A
pergunta, assim feita, dá margem a muitas interpretações.
Se
uma pessoa sobe no palanque e faz a plateia aplaudir, podemos dizer que ela
fala bem. Nesse caso, ela convence, envolve, é carismática. Não importa se usou
português culto, não importa nem se foi 100% coerente ou lógica.
Já
em uma conferência acadêmica, ser carismático não sustenta uma tese mal
construída. Respeitar o método científico e ter cuidado com afirmações mal
embasadas é um jeito de falar bem nessa situação. A diferença entre um exemplo
e outro é o objetivo, o público, o sentido da comunicação.
Isso
também se aplica à escrita. Mas mesmo que o objetivo da escrita seja a
transmissão de ideias, quando se pergunta se alguém escreve bem, geralmente
vamos encontrar uma resposta um tanto limitada: escrever corretamente.
É
verdade que saber usar a norma culta ajuda a dar clareza e compreensão ao
texto. Mas não é exatamente ela que faz com que um texto seja bom.
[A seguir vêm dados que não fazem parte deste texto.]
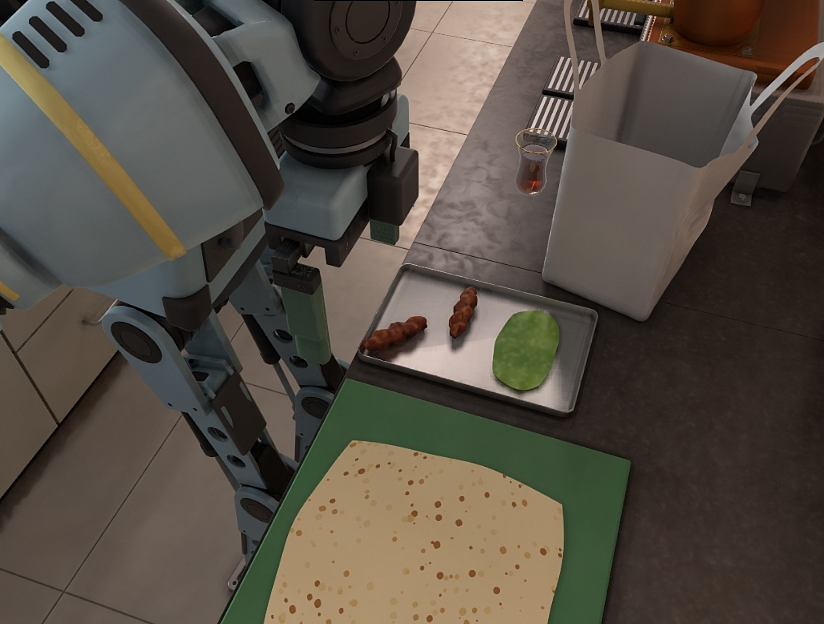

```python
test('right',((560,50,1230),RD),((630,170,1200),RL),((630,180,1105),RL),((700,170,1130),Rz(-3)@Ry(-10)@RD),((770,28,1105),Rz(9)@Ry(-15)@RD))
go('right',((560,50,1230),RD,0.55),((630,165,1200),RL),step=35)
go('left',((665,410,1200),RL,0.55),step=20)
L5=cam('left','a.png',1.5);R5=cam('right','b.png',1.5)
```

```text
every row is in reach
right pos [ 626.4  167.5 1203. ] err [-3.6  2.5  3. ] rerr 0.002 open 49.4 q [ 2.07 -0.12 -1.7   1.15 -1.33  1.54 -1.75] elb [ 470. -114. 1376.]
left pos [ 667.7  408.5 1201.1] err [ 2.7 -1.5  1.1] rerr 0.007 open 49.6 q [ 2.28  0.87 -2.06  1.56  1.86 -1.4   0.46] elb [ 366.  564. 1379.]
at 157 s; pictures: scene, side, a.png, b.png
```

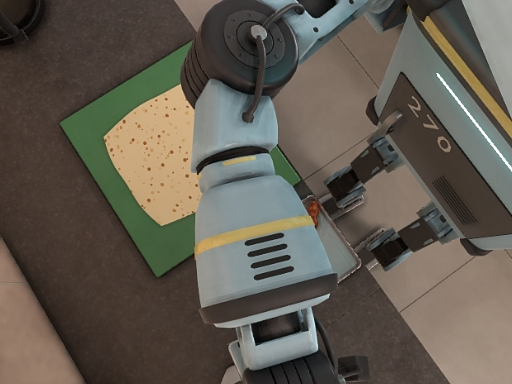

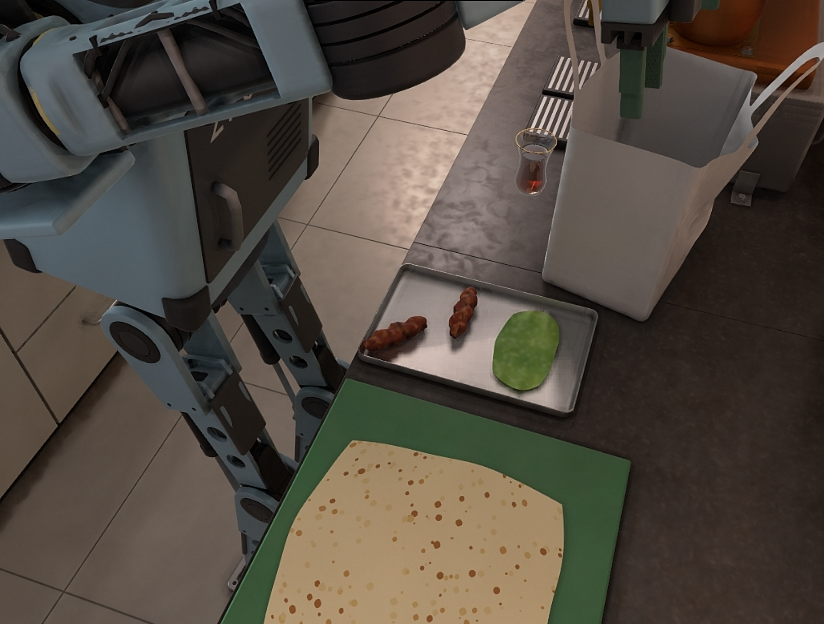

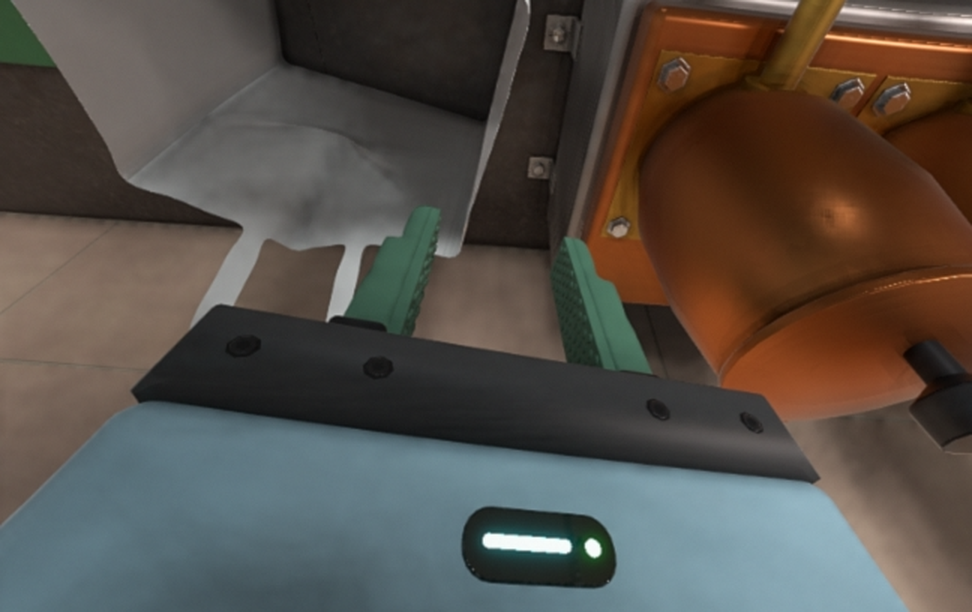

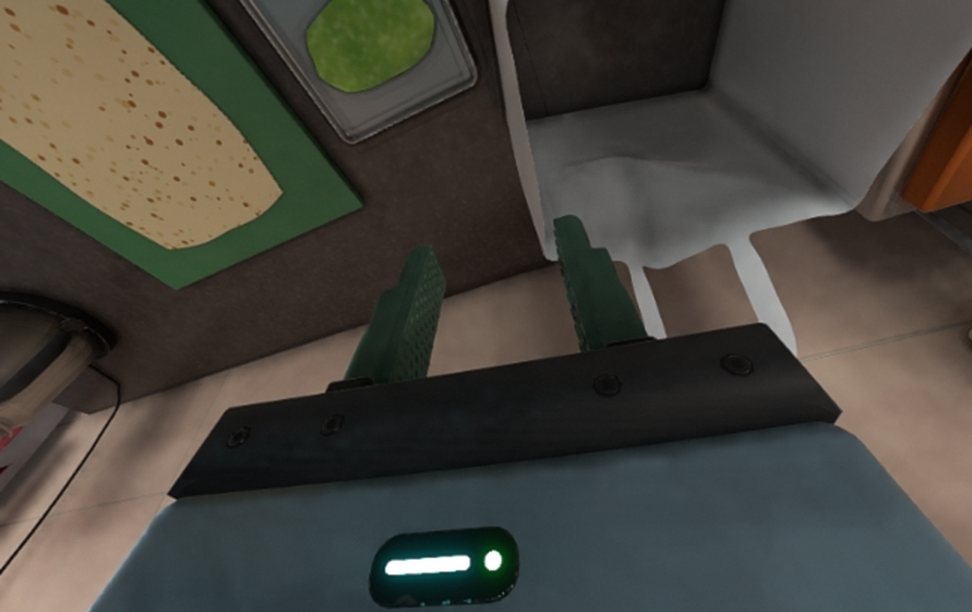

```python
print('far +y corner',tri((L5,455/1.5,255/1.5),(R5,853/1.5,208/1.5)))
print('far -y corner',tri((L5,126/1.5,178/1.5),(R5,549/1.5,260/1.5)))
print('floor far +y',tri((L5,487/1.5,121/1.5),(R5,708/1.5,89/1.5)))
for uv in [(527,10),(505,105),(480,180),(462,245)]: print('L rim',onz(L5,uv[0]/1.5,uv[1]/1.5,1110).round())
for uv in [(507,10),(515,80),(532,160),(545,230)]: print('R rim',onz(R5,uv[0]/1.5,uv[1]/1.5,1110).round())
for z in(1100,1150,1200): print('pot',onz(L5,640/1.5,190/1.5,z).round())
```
Depende
muito dos argumentos, do estilo da escrita e – por que não – do público a quem
ela é destinada. Então por que toda essa importância atribuída à norma culta?
Não
sou linguista, mas ensaio uma resposta: o domínio de um sistema e o hábito
linguístico de alguém sinalizam algumas coisas dentro de uma cultura. Pelo
jeito que alguém escreve e, em uma escala menor, pelo jeito que alguém fala,
identifica-se:
-
se a pessoa frequentou a escola
-
se teve uma educação de qualidade
-
quão bem associou as normas que lhe foram ensinadas
-
com quem costuma se comunicar
-
o quanto lê
-
o que lê
-
o quanto escreve
-
o que escreve
Aí
você pode dizer “ah, mas eu conheço uma pessoa que não frequentou a escola e
escreve muito bem!”. Sim, há exceções. Mas via de regra, pelo modo como alguém
se comunica dá pra “adivinhar” boa parte desses itens. E da mesma forma que as
pessoas se identificam, elas perpetuam esses laços pela língua.
Da
mesma forma que uma pessoa que só troca mensagens instantâneas com adolescentes
usando gíria não costuma ter interesse pelo que um acadêmico diz, aqueles que
tiveram uma experiência acadêmica, de leitura e de escrita que os levou a
dominar o português culto não costumam se interessar por quem não chegou nem
perto disso.
Isso
é normal - geralmente nos interessamos por trocar ideias com quem tem um background parecido com o nosso. Seria
lindo se as pessoas se dispusessem a ampliar seus horizontes e entender melhor
a cabeça de quem não pensa tão parecido, mas diante de um mundo de escolhas,
raros são os que se dispõem a fazer o mais desconfortável, o mais desafiador, o
mais incômodo. Falar com diferentes exige não apenas tolerância pelo que eles
pensam, mas resiliência para aceitar a rejeição que eles terão quando você
revelar que não é dali – às vezes, simplesmente pela língua.
Isso
constatado, poderíamos ir dormir tranquilos sabendo que o mundo é rico e que as
pessoas se comunicam entre si, mesmo que só entre os mais parecidos. Mas não
para por aí. Todos sabemos que existem consequências mais sérias para isso. As
provas que selecionam quem vai estudar de graça em boas universidades privilegiam
um grupo. Os concursos que preenchem as cadeiras em empregos públicos
privilegiam um grupo. E se é esse grupo que é sempre escolhido para estudar nas
melhores universidades e preencher os cargos públicos, qual é a perspectiva de
que esse cenário mude?
Quais
são as chances de que uma pessoa que não tem conversas com pessoas cultas escreva
uma redação exemplar e possa frequentar uma boa universidade? Quais são as
chances de que a clareza e a coerência sejam mais valorizadas do que a
ortografia? Quais são as chances de que a língua expresse a cultura de um povo,
e não apenas perpetue diferenças sociais?
São
questões que podem ser desanimadoras se pensarmos apenas em grandes meios de
comunicação. Desconfio, talvez de forma otimista demais, que a internet pode
dar mais voz a questões como essa e promover a tolerância e a compreensão entre
quem tem bases diferentes.
Desconfio,
de forma mais otimista ainda, que as pessoas conscientizadas podem começar a
trocar: ensinar a língua culta aos que querem se comunicar com quem a domina e
também passar a entender quem escreve diferente antes de automaticamente
condenar.
Desconfio
e torço para que sejamos menos reprodutores dos padrões sociais e mais
preocupados com quem compõe a sociedade.